Member of the Legislative Council of Quebec for Lauzon
- In office 1892–1905
- Preceded by: Louis-Napoléon Larochelle
- Succeeded by: Blaise-Ferdinand Letellier

Member of the Legislative Assembly of Quebec for Dorchester
- In office 1878–1886
- Preceded by: Louis-Napoléon Larochelle
- Succeeded by: Louis-Napoléon Larochelle

Personal details
- Born: September 14, 1822 Saint-Gervais, Lower Canada
- Died: April 19, 1905 (aged 82) Saint-Anselme, Quebec
- Party: Conservative

= Nicodème Audet =

Canadian politician

Nicodème Audet (September 14, 1822 – April 19, 1905) was a merchant and political figure in Quebec. He represented Dorchester in the Legislative Assembly of Quebec from 1878 to 1886 as a Conservative. His name also appears as Nicodème Audet, dit Lapointe.

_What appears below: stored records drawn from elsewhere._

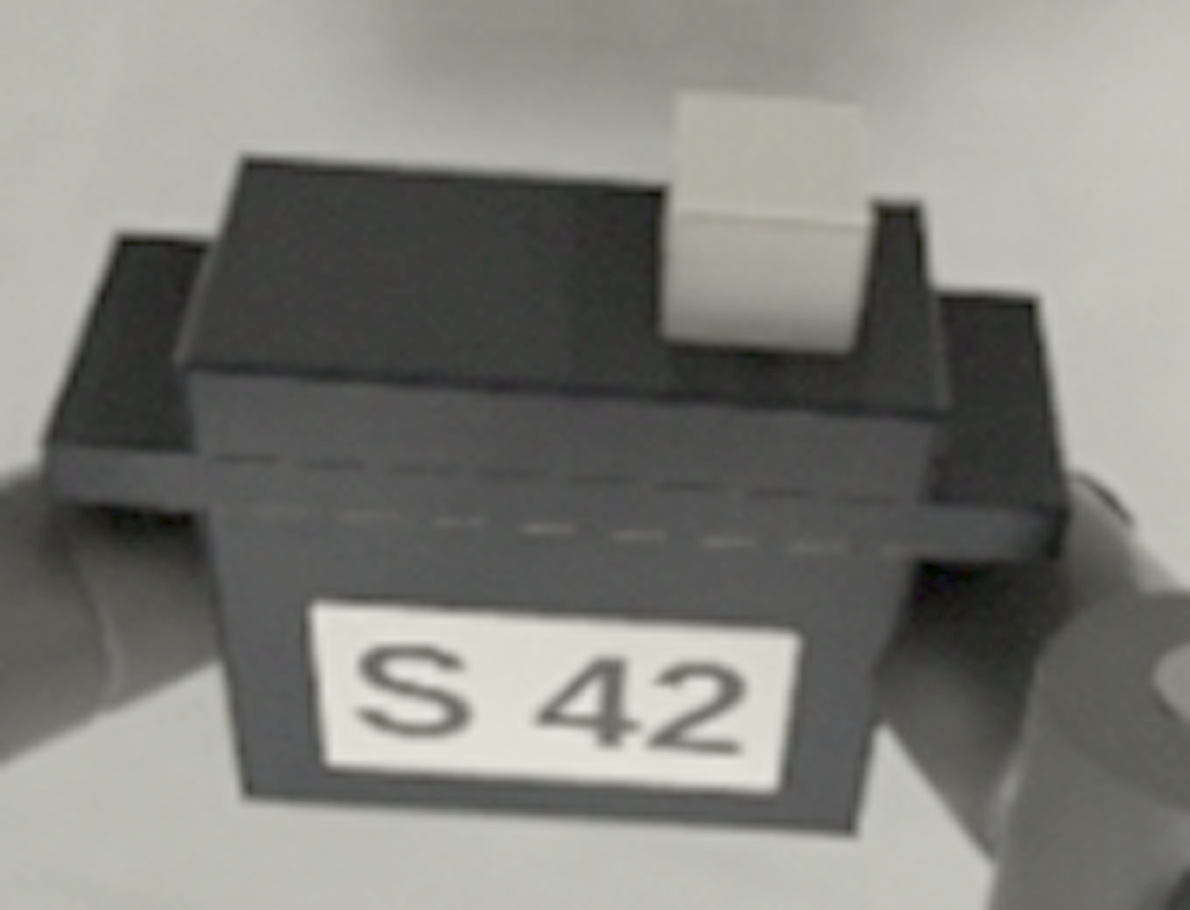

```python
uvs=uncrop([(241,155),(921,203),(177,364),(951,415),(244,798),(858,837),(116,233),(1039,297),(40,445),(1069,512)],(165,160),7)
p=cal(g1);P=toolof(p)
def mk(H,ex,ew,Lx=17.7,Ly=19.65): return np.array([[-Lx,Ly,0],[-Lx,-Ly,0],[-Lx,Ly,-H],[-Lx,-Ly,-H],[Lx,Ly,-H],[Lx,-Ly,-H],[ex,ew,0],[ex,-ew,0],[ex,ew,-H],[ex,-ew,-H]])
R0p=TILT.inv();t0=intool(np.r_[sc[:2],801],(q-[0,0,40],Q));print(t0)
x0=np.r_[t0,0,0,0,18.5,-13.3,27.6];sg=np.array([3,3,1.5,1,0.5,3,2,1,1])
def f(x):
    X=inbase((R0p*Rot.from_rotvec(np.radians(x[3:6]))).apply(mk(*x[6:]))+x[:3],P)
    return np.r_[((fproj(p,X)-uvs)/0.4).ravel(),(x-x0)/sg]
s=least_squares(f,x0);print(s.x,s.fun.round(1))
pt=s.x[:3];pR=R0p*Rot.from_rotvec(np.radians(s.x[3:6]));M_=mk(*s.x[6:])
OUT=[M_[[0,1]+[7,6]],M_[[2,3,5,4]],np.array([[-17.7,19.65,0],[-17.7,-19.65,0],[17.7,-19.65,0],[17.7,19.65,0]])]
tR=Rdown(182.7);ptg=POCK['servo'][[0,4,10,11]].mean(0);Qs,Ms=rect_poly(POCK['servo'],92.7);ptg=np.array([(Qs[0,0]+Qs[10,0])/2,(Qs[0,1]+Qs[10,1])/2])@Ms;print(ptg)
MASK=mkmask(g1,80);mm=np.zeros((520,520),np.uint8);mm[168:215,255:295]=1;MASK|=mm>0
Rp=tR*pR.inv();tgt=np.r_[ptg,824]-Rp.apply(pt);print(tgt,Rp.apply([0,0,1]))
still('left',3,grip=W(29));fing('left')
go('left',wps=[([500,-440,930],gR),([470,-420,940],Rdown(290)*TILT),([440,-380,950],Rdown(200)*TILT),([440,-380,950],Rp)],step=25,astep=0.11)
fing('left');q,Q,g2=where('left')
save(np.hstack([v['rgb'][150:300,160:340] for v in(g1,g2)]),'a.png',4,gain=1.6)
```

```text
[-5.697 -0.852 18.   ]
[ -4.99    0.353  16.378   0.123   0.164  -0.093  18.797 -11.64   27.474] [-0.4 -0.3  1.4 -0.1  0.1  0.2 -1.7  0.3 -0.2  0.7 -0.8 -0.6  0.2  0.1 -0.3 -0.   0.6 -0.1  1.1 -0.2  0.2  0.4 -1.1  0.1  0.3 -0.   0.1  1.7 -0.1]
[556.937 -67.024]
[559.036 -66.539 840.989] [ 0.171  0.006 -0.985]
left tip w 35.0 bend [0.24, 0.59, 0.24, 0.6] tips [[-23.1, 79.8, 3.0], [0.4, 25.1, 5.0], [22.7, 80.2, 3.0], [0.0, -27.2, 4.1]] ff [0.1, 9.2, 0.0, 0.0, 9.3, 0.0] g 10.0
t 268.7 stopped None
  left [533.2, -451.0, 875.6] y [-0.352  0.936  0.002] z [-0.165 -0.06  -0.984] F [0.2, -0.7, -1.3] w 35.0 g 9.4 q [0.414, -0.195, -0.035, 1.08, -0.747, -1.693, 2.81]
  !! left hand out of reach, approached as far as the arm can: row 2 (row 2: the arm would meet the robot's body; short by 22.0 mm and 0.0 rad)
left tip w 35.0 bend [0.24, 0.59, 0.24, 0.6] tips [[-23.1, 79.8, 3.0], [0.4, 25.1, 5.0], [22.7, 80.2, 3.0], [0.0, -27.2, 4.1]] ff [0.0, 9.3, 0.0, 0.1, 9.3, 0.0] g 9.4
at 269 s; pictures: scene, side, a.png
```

He was born in Saint-Gervais, Lower Canada, the son of Augustin Audet dit Lapointe and Marie Dallaire, and was educated in Saint-Anselme. He set up business in Saint-Anselme. He married Marie-Célina Turgeon in 1856. In 1892, Audet was named to the Legislative Council of Quebec for Lauzon division. He died in office in Saint-Anselme at the age of 82.